Evolution of Atmospheric Particles along Trajectories Crossing the Los Angeles Basin

Abstract

Trajectory analysis shows that the air masses arriving at Riverside, CA, on the afternoons of September 24 and 25, 1996, previously passed near air monitoring sites at Santa Catalina Island, Long Beach, and Fullerton, CA, in succession. At those sites, electrical aerosol analyzers and optical particle counters acquired continuous particle size distribution data, inertial impactor and bulk filter samples were taken with 4-h time resolution for determination of particle size and chemical composition during intensive sampling periods once per day at each site, and aerosol time-of-flight mass spectrometers acquired continuous data on particle size and composition at the single-particle level. These data permit particle evolution to be studied within single air masses as they sequentially pass several monitoring sites over a 2-day period. Air parcels associated with both of the trajectories studied show mineral dust, organic carbon, particulate nitrate and ammonium, and total suspended particulate matter concentrations that increase as transport occurs across the air basin. Large increases in particulate ammonium and nitrate concentrations occur between Fullerton and Riverside due to overnight air stagnation in an area with high gaseous ammonia emissions.
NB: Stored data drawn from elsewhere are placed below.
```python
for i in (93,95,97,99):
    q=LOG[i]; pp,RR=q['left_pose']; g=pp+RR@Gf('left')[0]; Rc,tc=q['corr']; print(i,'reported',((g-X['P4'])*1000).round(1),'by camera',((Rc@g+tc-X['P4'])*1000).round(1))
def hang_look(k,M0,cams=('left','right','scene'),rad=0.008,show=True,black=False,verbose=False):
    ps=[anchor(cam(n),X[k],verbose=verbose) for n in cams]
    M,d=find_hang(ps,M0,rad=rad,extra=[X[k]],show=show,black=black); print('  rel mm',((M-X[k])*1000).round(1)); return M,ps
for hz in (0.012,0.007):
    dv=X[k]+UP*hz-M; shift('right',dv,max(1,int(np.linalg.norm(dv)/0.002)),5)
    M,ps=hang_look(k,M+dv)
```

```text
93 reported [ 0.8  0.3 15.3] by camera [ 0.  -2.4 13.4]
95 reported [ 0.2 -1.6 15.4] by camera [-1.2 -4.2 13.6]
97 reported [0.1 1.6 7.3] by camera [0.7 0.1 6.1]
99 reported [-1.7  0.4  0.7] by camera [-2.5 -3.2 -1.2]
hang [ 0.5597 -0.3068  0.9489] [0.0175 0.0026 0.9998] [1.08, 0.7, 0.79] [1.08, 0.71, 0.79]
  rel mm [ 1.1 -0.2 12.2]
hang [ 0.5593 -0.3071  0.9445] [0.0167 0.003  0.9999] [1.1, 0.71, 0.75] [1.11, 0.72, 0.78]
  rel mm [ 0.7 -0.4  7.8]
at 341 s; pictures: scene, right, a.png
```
The aerosol time-of-flight mass spectrometers show how the externally mixed population of individual particles is modified chemically during transport from Long Beach to Riverside, CA. The coastal aerosol at Long Beach containing sea-salt particles and primary carbon particles is changed substantially as these particles individually accumulate secondary ammonium nitrate and organics during travel across the air basin.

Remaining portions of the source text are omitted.